Donnerstag, 26. Januar 2012

Drei Brüder

Wieder kam von irgendwoher eine Statistik, die da angibt, wie viele Menschen in Deutschland antisemitisch sind. Allgemeines Entsetzen. Man sollte darüber nicht erschrecken, es wäre seltsam, wenn es nicht so wäre. Da muss man nur täglich Rundfunk, Fernsehen, Zeitung konsumieren. Nicht irgendwelche Blättchen, sondern die seriösen. Da wird schon eine Menge präsentiert.

Besser wäre es, eine Studie herauszubringen, was Antisemitismus ist, wie er in der Gesellschaft transportiert wird, aus welchen Komponenten er sich zusammensetzt. Überhaupt, wie er definiert wird. Oder umgekehrt wäre es vielleicht viel interessanter: Bei den Menschen, die sich als Antisemiten zu erkennen geben, versuchen zu ermitteln, welche ihre Beweggründe sind, aus welchen Quellen sie ihre Ansichten und ihr Wissen speisen, welchen psychologischen Hintergrund der Antisemitismus bei ihnen hat.

20 % sind eigentlich wenige. Ich glaube, in Wirklichkeit sind es mehr. Antisemitismus hat nämlich noch zwei Brüder: den Antijudaismus und den Antizionismus. Ich habe die Erfahrung gemacht: alle drei werden streng voneinander getrennt. Die Brüder behaupten, den großen Bruder nicht zu kennen, überhaupt nichts mit ihm zu tun zu haben. Ich denke, dass diese drei Brüder von einem Stamm sind, wie es nun mal bei Brüdern der Fall ist.
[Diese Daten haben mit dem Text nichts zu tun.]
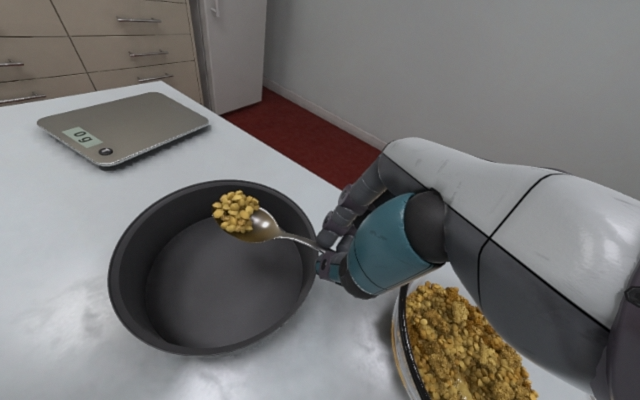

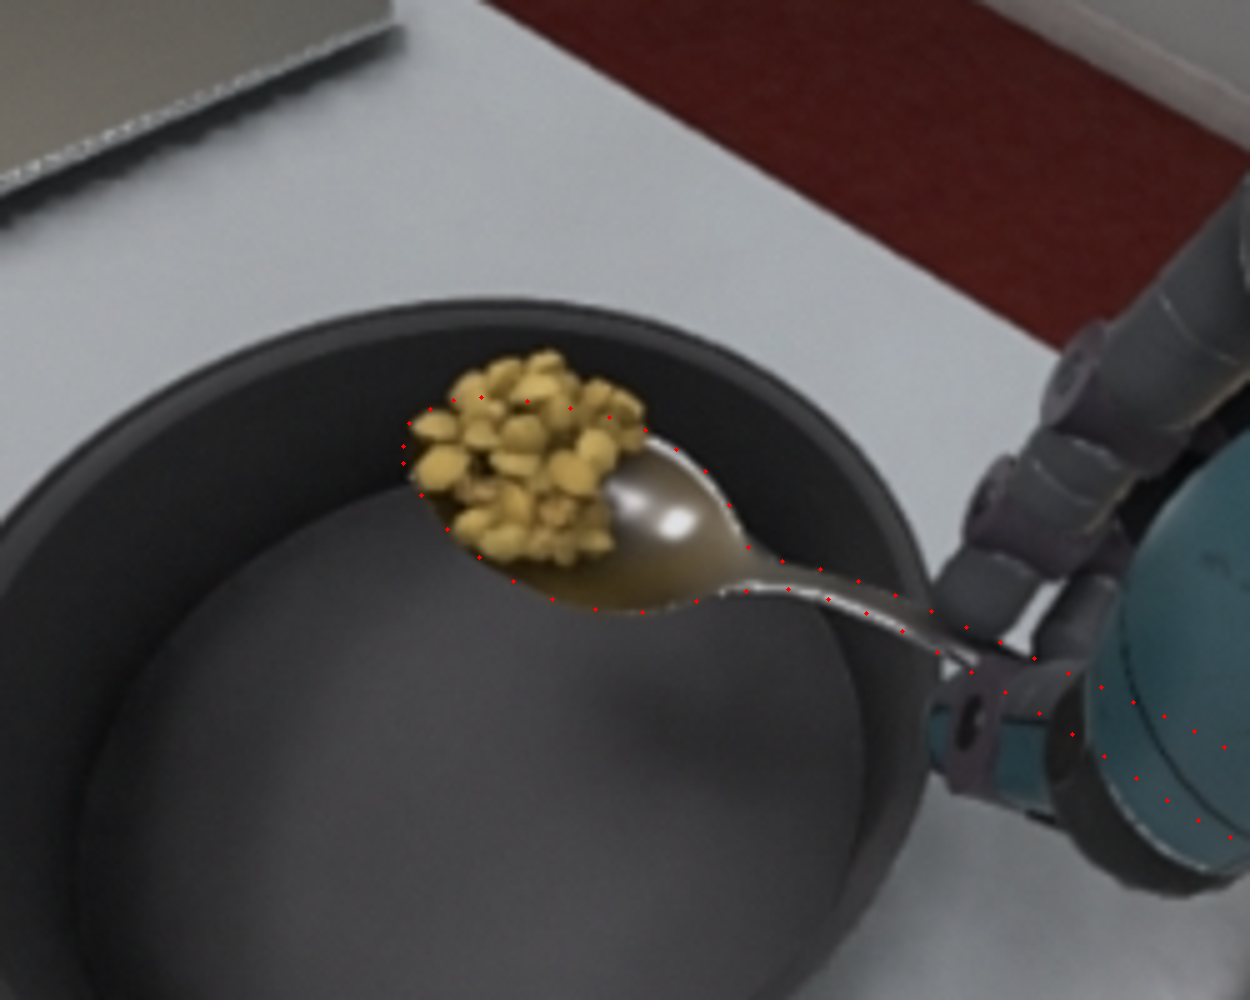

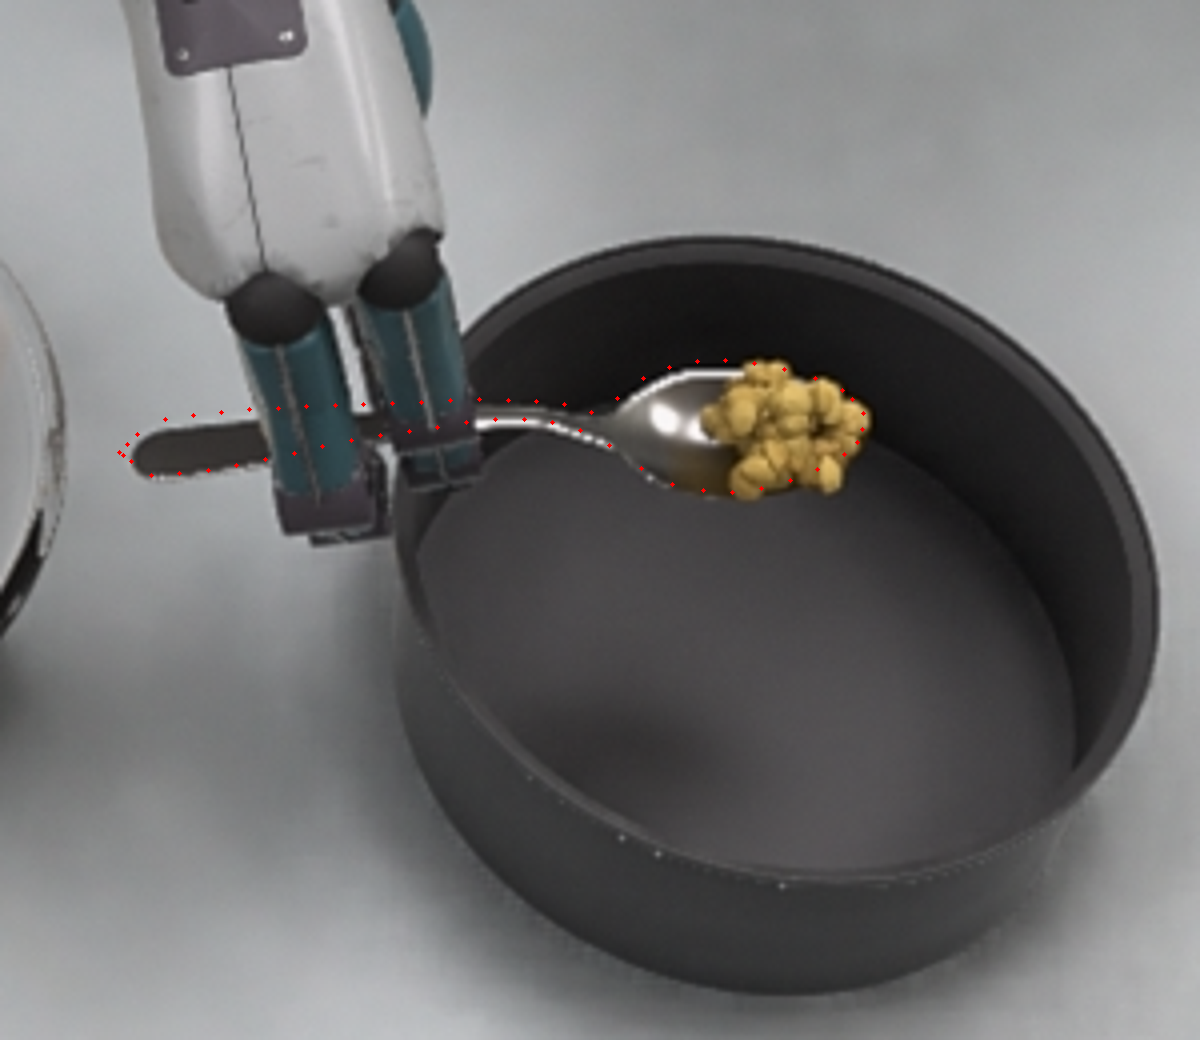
Gemeinsamkeiten haben sie viele. Das ist beispielsweise die übergroße Sensibilität sich selbst gegenüber auffällig. Die gleiche Grobheit, Verachtung bis hin zur Todesverwünschung, die sie gegen Juden, bzw. gegen die Religion der Juden oder gegen Juden in Israel haben, die verwandelt sich nach Innen in höchste Sensibilität. Wenn man einen der sich ähnelnden Brüder mit falschem Namen anredet, gerät er außer sich. Der Name Antisemitismus ist tabu. Darum ist auch die Prozentzahl 20 relativ niedrig, denn die meisten Menschen, die Juden nicht mögen, verwenden andere Namen für ihr Unbehagen. Mir kommt es so vor, als hätte der Bruder Antisemitismus einen geheimnisvollen, vom Unheil umwehten Ruf. Seine Brüder bewundern ihn, wollen aber nicht so gern in der Öffentlichkeit mit ihm gesehen werden. Der bewunderte Bruder bekommt nämlich immer einmal von diesem oder jenem Menschen einen kräftigen Schlag. Mit der Antisemitismuskeule. Obwohl sie den Bruder sehr bewundern, mit welchem Stoizismus er die Schläge hinnimmt - er scheint darunter auch nicht allzu sehr zu leiden -, schadet es ihrem Ruf, wenn ihr Aussehen allzu sehr von der Keule zerzaust wäre. Es wäre ihnen peinlich. Darum sind sie immer auf der Lauer, ob auch nur eine Andeutung auf diesen verfemten Namen herauszuhören wäre. Sie haben ein perfekt nuanciertes Vokabular hinsichtlich der Kriterien, welcher Name wann und wo verwendet werden darf oder auch nicht. Wenn es nicht passt, schlagen sie mit der Antisemitismuskeule zurück. Die wird nämlich ebenso gern, wenn nicht noch lieber in die andere Richtung geschwungen.